The Marriage Counsellor of a State Along the Straits of Melaka

By Dr Rahim Said 

Every marriage has its difficult moments. There are arguments over money. There are disagreements over the children. There are those silent treatments that last longer than parliamentary debates.

And then there is the Unity Government in a state south of Putrajaya, but not too far south.

Just when someone had declared that the state ruling party’s relationship with Team Rocketmen & Women was like “a marriage without a kadi and a divorce without talak,” along came someone from Putrajaya wearing an entirely unexpected hat — that of a marriage counsellor.

The scene almost writes itself. That Melaka someone, looking philosophical, announces that there was never really a marriage in the first place.

So, Team Rocketmen & Women packs its political suitcase and heads for the front door.

And Putrajaya Man rushes in, arms outstretched. “Please… don’t leave just yet. Let’s talk.” One can almost hear the soothing music playing in the background.

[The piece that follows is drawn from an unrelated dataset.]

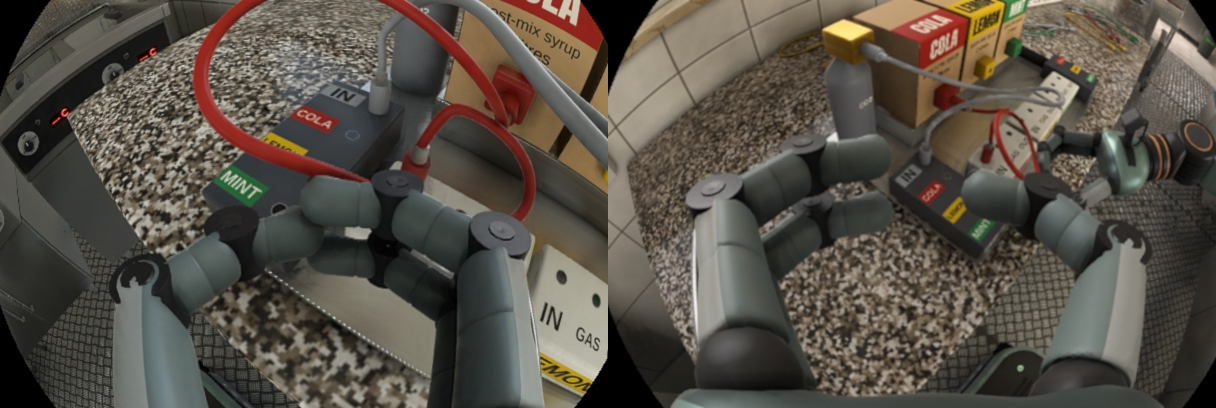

Putrajaya Man has the state’s Team Rocketmen & Women to postpone its withdrawal from the state government, saying there were still many things both sides could accomplish together before the next election. Differences, he reminded everyone, were perfectly normal in any coalition.

Marriage counsellors have been saying exactly that for decades.

“Communication is important.” “Focus on your shared goals.” “Don’t make decisions when emotions are running high.” “Think of the children.”

In this case, substitute “development” and “the people’s welfare” for the children.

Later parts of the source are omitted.